How to have it both ways: deeper learning and broad content coverage

Is it possible?

I just read an interesting article about the dilemma of deeper learning and broad content coverage. Christensen Institute. I known this is a well-known conflict for most teachers. In Norway we have specific competence aims to cover during the year. They are supposed to cover both broad content coverage and deeper learning. What then is deeper learning and what is broad content coverage and how do we eventually grade this? These graders are very important to the students, which makes this difficult for the teachers.  In fact, I just learned that Norway is one of the countries that rely mostly on grades given by the teachers for further advancement. 80% vs 20%.

You could say that the teachers’ job is to encourage students to be their best and find their talents with a lot of support from the teacher in the form of feedback and formative assessment.  But at the same time bearing in mind that in the end, the outcome of the summative assessment decides on who is qualified for university and college. The certification given at the end of high school decides if you can start studying or have to work on improving your grades the next year. In other words a costly outcome for the students.

In Norway, teachers experience a lot of trust from the public, but at the same time grading is complicated and sometimes left to the individual teacher. Grading in other words is an important part of high school and can not be left out of the equation.

Jal Mehta and Sarah Fine’s recent book, In Search of Deeper Learning, makes a powerful case for the importance of deeper learning in K–12 schools. Deeper learning, they argue, ignites students’ passions for learning and prepares them for life in the real world by fostering mastery of knowledge and skills, identity formation that connects students’ core selves to what they are learning, and the creativity that happens when students learn through producing something.

You can listen to Jal Mehta in the interview here.

Here are some key points from the article;

For many who champion deeper learning, online learning may seem anathema—perceived as synonymous with mind-numbing drill and kill exercises on a computer. But online learning may be exactly what will allow deeper learning practices to scale.

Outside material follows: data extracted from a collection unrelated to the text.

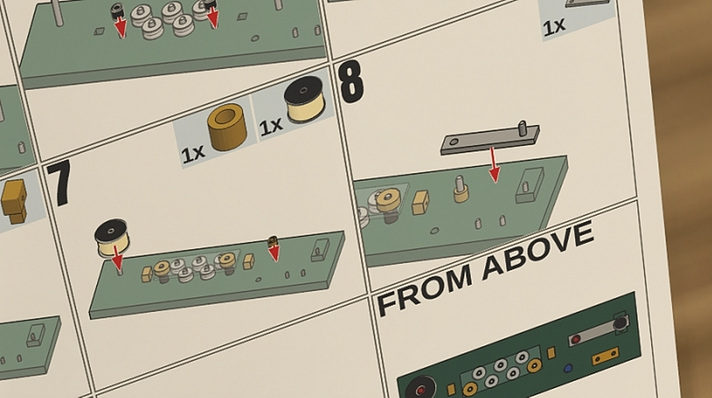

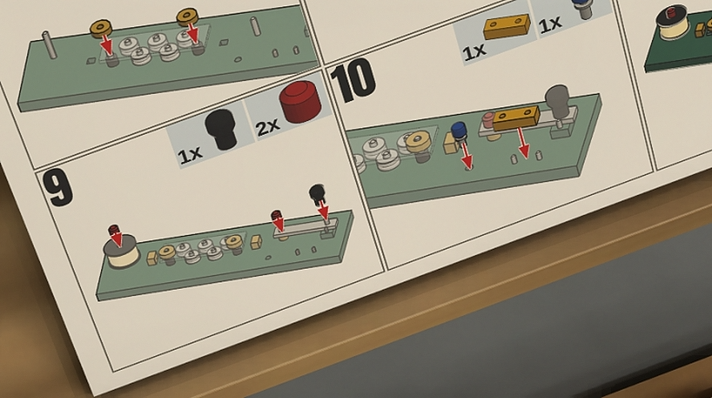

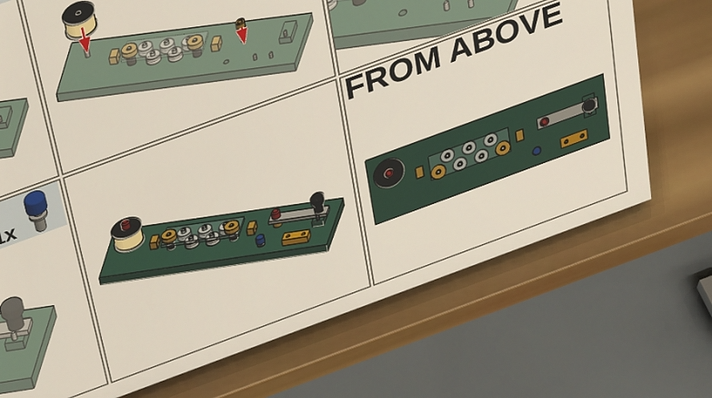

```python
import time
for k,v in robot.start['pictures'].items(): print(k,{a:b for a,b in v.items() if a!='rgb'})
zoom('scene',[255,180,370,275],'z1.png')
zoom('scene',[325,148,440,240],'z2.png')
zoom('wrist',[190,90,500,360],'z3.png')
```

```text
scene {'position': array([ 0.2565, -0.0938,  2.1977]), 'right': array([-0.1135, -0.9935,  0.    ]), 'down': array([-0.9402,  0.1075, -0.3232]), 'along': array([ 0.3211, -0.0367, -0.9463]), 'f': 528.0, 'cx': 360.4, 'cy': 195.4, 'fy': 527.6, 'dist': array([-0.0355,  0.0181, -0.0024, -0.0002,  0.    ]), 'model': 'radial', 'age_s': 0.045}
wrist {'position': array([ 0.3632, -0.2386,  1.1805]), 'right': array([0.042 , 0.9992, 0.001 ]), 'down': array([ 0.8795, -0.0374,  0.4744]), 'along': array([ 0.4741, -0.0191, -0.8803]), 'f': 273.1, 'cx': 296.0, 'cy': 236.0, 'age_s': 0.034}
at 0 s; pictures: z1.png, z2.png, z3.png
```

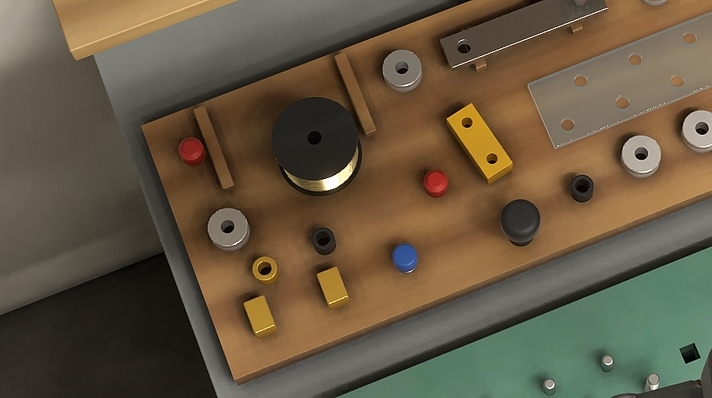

When done right, online learning can be a powerful engine for one side of the education tug of war: coherent content coverage. Online videos that teachers either create or curate from sources such as Khan AcademyCrash Course, and TED-Ed can offer engaging alternatives for “covering the material.” Furthermore, research shows that interactive learning software from organizations like DreamBox LearningWaterford UPSTARTKhan AcademyMindspark, and i-Ready can effectively produce gains in student achievement.

Admittedly, most online instructional resources on their own do not stimulate learning at the highest levels of Bloom’s Taxonomy. But that’s not necessarily what we should expect of them. Instead, when it comes to helping students master basic facts and skills, online learning excels in three areas that are challenging for teachers to do for every student individually: providing immediate feedback, adapting instruction to every student’s current level of understanding, and making transparent the connection between effort and mastery.

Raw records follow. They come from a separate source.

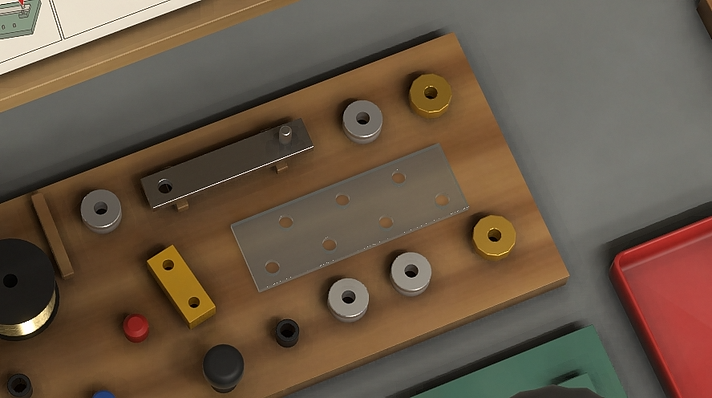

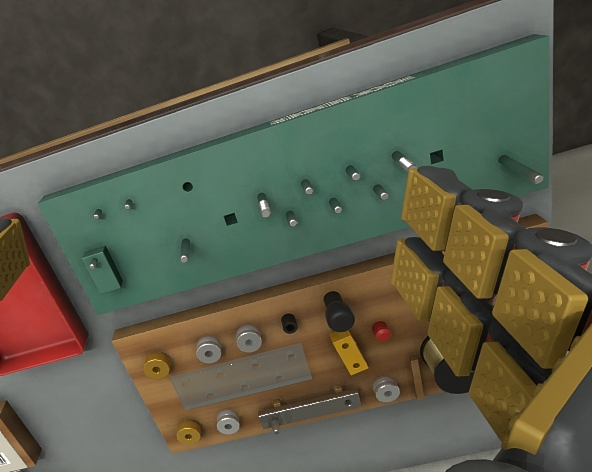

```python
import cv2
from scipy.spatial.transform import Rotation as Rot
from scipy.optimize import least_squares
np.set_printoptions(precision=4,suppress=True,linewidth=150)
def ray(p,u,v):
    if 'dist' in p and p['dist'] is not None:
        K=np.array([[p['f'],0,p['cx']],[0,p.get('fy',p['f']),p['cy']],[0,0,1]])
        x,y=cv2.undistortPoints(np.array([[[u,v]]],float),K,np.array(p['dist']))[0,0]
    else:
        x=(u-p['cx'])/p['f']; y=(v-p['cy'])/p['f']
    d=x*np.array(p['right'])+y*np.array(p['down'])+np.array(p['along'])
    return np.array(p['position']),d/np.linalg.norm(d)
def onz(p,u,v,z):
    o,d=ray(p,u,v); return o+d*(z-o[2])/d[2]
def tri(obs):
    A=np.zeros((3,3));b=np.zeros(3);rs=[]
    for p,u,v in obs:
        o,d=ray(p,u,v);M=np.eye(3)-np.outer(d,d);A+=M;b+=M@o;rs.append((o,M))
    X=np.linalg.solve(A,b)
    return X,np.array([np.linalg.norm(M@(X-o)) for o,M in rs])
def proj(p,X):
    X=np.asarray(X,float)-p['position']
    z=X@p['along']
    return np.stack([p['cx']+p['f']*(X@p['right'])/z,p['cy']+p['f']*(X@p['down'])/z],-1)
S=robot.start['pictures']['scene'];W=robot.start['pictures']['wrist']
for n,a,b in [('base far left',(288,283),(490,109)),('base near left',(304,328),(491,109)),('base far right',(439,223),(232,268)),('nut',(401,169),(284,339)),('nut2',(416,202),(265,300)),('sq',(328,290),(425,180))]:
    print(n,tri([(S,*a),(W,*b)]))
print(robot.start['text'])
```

Without question, online learning has an improvement trajectory it needs to follow. Adaptive software can get better at identifying and addressing students’ underlying misconceptions so they don’t get stuck and frustrated. Online videos can provide more engaging, thorough, and aligned coverage of content standards.

But as online learning resources become increasingly effective and efficient at covering and reviewing content, they can free teachers to worry less about standards and test scores and focus instead on activities that foster collaboration, communication, creativity, and critical thinking. In other words, online learning could actually enable deeper learning by expanding teachers’ available time and energy for focusing on deeper learning.

In short, deeper learning needs online learning to help it scale. Whereas teachers may seem forced to make tradeoffs between breadth and depth, well-designed blended learning can give them a way to do both. This is the key to enabling deeper learning approaches to maintain their integrity at scale while simultaneously ensuring every student succeeds at developing core knowledge and skills demanded by education systems today. Source: Christensen institute.